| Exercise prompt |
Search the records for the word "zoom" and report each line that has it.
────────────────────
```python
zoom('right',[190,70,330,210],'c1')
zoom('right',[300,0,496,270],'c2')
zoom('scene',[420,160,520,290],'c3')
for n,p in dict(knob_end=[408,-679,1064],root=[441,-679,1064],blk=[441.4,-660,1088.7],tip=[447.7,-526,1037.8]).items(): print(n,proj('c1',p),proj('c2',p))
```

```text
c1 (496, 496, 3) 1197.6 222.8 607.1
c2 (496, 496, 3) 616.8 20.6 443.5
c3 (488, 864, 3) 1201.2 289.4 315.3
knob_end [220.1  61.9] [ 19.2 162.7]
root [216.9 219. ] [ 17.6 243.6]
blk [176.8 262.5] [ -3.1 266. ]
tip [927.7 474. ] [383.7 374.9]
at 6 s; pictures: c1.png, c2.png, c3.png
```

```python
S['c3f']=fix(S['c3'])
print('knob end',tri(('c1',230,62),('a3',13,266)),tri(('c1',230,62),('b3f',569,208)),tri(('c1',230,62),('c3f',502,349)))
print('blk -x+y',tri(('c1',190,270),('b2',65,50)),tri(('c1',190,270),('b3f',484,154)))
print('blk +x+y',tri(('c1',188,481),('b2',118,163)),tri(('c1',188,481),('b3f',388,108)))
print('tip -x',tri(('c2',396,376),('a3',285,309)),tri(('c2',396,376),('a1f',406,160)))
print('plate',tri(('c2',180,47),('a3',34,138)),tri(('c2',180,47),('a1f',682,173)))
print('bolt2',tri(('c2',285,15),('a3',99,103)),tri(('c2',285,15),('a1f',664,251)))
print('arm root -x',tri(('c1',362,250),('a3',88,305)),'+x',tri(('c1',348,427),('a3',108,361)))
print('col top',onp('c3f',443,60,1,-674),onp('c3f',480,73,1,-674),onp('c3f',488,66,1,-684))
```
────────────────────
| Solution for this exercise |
zoom('right',[190,70,330,210],'c1')
zoom('right',[300,0,496,270],'c2')
zoom('scene',[420,160,520,290],'c3')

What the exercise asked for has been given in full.